Questions fréquentes

Quel est le montant de la prime de panier exonéré de cotisations en Nouvelle-Calédonie ?+

Au 1er janvier 2025, l'indemnité de repas ou de restauration prise hors des locaux de l'entreprise (la prime de panier classique) est déductible de l'assiette des cotisations CAFAT dans la limite de 1 397 F CFP par repas. Pour un salarié en déplacement qui ne peut pas rentrer, le plafond monte à 3 482 F CFP par repas, et la restauration sur le lieu de travail est plafonnée à 960 F CFP. Ces montants sont fixés par l'arrêté n° 2010-4657/GNC et revalorisés chaque 1er janvier ; vérifiez la dernière grille publiée par la CAFAT.

La prime de panier est-elle soumise à l'impôt et aux cotisations CAFAT ?+

Non, tant qu'elle reste un vrai remboursement de frais professionnels et qu'elle ne dépasse pas le plafond fixé par l'arrêté. Dans ces limites, elle est exonérée de cotisations sociales sans que l'employeur ait à produire de justificatif. Si vous versez au-delà du plafond, la fraction excédentaire est réintégrée dans l'assiette des cotisations, sauf à prouver la dépense réelle. Une prime versée sans condition de travail réelle est requalifiée en salaire.

Quelle différence entre la prime de panier et le titre-repas en Nouvelle-Calédonie ?+

La prime de panier est une somme d'argent versée directement avec la paie pour couvrir un repas rendu nécessaire par les conditions de travail (chantier, horaire décalé, déplacement). Le titre-repas est un titre de paiement, papier ou carte, émis par un opérateur agréé, que le salarié utilise chez les restaurateurs et commerces affiliés. Le titre-repas relève d'un régime d'avantage en nature avec participation employeur encadrée et application de la Contribution Calédonienne de Solidarité ; la prime de panier relève des frais professionnels. Les deux ne se cumulent pas pour le même repas.
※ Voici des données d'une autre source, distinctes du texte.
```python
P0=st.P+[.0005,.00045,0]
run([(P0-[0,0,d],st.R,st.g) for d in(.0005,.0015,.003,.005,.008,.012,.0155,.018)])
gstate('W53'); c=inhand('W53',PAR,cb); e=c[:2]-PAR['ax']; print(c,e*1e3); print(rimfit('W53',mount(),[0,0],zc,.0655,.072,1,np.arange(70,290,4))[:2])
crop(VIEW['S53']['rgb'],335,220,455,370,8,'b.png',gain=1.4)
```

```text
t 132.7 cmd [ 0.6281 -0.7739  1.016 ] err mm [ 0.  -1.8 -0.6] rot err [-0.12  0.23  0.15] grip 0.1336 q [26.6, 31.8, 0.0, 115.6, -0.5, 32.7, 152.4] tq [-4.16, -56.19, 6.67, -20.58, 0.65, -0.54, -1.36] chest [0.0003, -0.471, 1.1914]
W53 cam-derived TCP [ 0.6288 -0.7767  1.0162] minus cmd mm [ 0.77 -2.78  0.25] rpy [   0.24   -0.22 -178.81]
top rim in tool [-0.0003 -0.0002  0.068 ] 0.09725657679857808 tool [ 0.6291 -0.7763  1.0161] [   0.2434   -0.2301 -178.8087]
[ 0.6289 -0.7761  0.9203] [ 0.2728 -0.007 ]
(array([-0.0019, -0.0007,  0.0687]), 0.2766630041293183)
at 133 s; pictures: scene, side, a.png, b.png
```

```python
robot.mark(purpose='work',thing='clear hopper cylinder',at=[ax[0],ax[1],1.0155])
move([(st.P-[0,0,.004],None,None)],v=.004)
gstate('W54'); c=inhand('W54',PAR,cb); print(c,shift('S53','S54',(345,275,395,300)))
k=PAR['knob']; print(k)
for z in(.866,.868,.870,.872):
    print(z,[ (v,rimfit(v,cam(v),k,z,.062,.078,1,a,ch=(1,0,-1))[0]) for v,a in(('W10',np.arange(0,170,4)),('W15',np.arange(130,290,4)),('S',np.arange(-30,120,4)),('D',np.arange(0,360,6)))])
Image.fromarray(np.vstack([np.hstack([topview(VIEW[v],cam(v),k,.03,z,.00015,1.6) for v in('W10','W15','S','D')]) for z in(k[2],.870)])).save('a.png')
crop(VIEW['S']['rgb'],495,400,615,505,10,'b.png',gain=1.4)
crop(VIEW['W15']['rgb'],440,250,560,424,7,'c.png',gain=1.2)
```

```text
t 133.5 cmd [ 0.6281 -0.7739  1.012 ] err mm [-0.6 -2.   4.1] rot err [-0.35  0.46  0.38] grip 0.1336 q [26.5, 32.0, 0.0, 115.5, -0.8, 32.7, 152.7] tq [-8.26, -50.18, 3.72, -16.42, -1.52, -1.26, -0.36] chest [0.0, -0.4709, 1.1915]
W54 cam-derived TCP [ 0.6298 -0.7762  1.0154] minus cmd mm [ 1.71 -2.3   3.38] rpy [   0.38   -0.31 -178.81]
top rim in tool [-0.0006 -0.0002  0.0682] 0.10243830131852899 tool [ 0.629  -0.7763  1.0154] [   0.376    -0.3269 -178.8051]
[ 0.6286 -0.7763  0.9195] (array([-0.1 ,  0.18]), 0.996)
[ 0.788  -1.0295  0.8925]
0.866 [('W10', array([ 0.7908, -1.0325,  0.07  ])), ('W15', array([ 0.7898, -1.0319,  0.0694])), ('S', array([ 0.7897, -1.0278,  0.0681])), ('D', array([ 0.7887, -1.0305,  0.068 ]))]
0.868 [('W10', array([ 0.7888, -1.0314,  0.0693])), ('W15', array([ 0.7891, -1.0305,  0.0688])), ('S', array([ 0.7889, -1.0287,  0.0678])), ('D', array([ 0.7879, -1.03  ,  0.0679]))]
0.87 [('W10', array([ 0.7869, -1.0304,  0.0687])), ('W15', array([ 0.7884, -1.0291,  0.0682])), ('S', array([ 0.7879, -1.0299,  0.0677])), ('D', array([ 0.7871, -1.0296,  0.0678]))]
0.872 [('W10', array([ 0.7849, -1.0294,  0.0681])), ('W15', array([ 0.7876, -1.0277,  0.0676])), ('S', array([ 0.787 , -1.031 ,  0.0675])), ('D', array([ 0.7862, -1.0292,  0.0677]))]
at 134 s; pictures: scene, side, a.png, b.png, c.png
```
La prime de panier est-elle obligatoire en Nouvelle-Calédonie ?+

Il n'existe pas d'obligation générale dans le Code du travail de Nouvelle-Calédonie. L'obligation naît d'une convention collective, d'un accord d'entreprise, du contrat de travail ou d'un usage établi dans l'entreprise. Certaines conventions de branche, notamment dans le BTP, prévoient une indemnité de panier pour les salariés qui ne peuvent pas déjeuner à domicile. Vérifiez votre convention applicable : c'est elle qui fixe le montant conventionnel, qui peut différer du plafond d'exonération CAFAT.